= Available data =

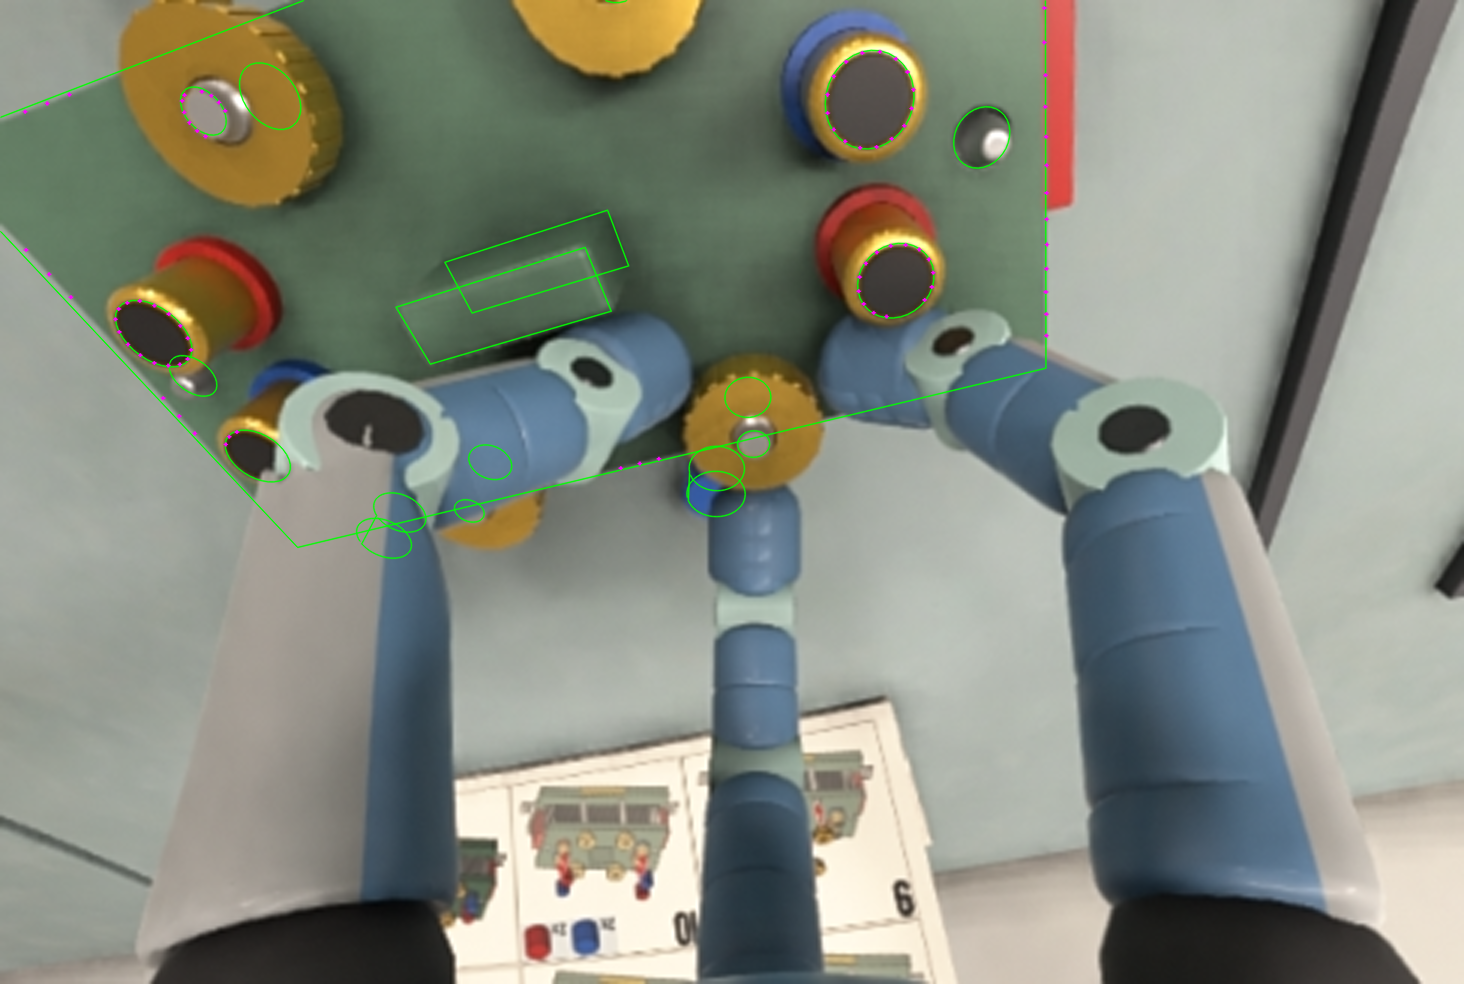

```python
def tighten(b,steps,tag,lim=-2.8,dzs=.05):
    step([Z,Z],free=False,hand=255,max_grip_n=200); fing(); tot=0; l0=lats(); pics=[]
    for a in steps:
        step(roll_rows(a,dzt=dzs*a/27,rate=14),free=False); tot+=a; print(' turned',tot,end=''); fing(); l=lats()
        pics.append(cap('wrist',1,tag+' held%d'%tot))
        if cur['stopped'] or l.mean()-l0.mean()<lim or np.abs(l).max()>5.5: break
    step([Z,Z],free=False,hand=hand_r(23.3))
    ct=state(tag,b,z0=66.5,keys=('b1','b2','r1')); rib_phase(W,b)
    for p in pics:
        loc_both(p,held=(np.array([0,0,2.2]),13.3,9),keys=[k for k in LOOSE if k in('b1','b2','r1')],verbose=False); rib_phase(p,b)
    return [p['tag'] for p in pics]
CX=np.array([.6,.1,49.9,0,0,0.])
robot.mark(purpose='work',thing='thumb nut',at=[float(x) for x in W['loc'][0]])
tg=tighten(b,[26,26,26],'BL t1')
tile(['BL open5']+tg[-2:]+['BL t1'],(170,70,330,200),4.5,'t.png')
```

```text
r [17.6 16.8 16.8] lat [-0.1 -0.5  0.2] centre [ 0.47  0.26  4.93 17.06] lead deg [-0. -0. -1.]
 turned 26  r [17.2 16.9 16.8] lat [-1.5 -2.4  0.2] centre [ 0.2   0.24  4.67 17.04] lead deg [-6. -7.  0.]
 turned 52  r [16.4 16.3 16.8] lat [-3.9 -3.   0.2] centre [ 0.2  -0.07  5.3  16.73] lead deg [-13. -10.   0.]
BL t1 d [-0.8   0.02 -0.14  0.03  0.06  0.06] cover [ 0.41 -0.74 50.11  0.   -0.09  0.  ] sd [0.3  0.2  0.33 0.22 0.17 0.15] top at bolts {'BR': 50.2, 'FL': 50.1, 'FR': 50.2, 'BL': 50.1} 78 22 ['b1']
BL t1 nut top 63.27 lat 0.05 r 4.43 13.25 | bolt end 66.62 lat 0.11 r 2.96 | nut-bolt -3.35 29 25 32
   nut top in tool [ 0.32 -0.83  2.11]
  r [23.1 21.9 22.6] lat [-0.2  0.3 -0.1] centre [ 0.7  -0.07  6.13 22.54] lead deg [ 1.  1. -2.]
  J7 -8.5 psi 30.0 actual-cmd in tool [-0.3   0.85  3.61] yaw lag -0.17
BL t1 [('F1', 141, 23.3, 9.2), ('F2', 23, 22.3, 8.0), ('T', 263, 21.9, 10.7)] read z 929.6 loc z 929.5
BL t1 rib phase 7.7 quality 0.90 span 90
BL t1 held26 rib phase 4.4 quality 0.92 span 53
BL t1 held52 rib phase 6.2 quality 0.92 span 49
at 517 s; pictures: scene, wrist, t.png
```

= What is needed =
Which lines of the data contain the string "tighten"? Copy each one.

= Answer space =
def tighten(b,steps,tag,lim=-2.8,dzs=.05):
tg=tighten(b,[26,26,26],'BL t1')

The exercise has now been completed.